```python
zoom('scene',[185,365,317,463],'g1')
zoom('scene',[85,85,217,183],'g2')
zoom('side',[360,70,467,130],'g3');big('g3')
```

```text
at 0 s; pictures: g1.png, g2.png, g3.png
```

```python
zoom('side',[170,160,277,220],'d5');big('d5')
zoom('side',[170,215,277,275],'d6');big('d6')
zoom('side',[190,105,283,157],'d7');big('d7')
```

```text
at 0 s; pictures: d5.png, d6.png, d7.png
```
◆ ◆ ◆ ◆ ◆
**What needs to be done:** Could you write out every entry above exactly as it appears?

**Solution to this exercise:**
```python
zoom('scene',[185,365,317,463],'g1')
zoom('scene',[85,85,217,183],'g2')
zoom('side',[360,70,467,130],'g3');big('g3')
```

```text
at 0 s; pictures: g1.png, g2.png, g3.png
```

```python
zoom('side',[170,160,277,220],'d5');big('d5')
zoom('side',[170,215,277,275],'d6');big('d6')
zoom('side',[190,105,283,157],'d7');big('d7')
```

```text
at 0 s; pictures: d5.png, d6.png, d7.png
```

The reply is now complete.